Third, teachers need to see a reason to use the technology. We considered the various learning styles of our students and developed a series of Individual Educational Plans (IEP) for every level student who accessed the Center. Any student from any class program could come into the Center and learn what they needed when they needed it. We cross-correlated the software with the classroom curricula, so that students could have it correspond exactly with what they were currently learning and could choose various programs from the same skill sets that presented the information in a variety of learning styles. And teachers needed to only know the class level of the student to point them to the correct software sections. Teachers saw the value that technology offered their students. Student attendance jumped dramatically once they knew they could get the information they needed quickly and easily.

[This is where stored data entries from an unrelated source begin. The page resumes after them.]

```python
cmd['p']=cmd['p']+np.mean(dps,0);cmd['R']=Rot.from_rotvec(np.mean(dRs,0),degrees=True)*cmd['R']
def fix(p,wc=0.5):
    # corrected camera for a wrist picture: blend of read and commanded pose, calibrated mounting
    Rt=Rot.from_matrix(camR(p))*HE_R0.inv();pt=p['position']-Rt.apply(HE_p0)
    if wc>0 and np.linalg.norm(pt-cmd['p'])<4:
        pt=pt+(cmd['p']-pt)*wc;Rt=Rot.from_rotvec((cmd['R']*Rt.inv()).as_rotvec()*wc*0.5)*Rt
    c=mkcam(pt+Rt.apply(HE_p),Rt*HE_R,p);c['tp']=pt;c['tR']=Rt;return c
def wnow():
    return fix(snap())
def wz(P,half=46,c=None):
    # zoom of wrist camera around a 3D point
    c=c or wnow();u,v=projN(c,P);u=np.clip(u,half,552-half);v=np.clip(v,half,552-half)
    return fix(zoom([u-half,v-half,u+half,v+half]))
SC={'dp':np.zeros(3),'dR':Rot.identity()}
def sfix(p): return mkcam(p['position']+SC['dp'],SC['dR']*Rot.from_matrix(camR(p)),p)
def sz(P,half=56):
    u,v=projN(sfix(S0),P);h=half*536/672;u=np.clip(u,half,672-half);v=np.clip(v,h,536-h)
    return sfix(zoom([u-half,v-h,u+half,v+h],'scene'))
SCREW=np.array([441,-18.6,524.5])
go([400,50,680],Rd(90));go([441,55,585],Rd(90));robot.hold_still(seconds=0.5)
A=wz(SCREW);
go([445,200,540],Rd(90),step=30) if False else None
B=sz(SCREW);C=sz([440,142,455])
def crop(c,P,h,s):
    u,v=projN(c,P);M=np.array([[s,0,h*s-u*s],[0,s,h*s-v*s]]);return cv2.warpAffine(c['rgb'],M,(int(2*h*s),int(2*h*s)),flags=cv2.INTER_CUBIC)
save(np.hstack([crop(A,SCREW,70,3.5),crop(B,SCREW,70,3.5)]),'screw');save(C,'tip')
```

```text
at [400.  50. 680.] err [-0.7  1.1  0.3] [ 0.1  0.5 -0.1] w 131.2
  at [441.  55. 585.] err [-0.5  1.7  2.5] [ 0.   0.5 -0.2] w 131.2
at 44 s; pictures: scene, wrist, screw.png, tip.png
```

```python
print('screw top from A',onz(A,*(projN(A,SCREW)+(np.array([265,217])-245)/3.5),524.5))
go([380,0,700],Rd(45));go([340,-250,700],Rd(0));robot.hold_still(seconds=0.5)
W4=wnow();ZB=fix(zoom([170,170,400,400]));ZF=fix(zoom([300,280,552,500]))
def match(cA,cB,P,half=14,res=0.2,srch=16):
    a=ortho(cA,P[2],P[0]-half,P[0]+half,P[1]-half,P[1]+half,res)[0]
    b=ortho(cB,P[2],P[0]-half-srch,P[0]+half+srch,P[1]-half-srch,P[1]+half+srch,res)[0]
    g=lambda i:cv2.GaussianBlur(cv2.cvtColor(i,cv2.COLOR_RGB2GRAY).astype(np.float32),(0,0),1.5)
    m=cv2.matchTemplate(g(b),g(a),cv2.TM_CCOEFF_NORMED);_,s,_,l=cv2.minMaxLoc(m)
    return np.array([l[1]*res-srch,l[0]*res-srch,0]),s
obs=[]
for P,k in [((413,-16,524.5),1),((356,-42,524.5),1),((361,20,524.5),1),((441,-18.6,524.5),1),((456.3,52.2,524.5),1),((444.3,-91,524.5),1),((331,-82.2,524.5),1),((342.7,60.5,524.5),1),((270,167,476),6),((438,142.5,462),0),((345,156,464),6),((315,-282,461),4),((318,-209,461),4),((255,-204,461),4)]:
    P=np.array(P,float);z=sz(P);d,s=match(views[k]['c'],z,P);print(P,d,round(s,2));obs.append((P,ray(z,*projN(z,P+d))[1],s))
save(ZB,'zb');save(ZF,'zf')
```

Finally, we determined the need for patience. As a more recent example, I started using blogs as the main communication tool for the Center a couple of years ago, replacing email and the mailbox stuffed with outdated memos. Blogs are archived, and searchable, and they don't clog up mailboxes. The information is there, when you need it and when you want it, and is available anywhere you have access to the Internet. The teachers took to using a blog slowly, but eventually, it became the tool I originally envisioned it being, once the value was established.

Technology for the sake of technology simply will not be used by teachers. They are too busy, and sometimes too reluctant to use something foreign and difficult to understand. But if you make the tool invisible, give it a purpose and a value, then new ideas can and will be embraced. We don’t need to have the newest state-of-the-art. We need to have the best state-of-the-use. We need to spend less money getting the newest and the best, and spend more on developing the uses of the equipment we do buy. Technology still in the virtual box is nothing more than a waste of resources. Get it out, and get it used.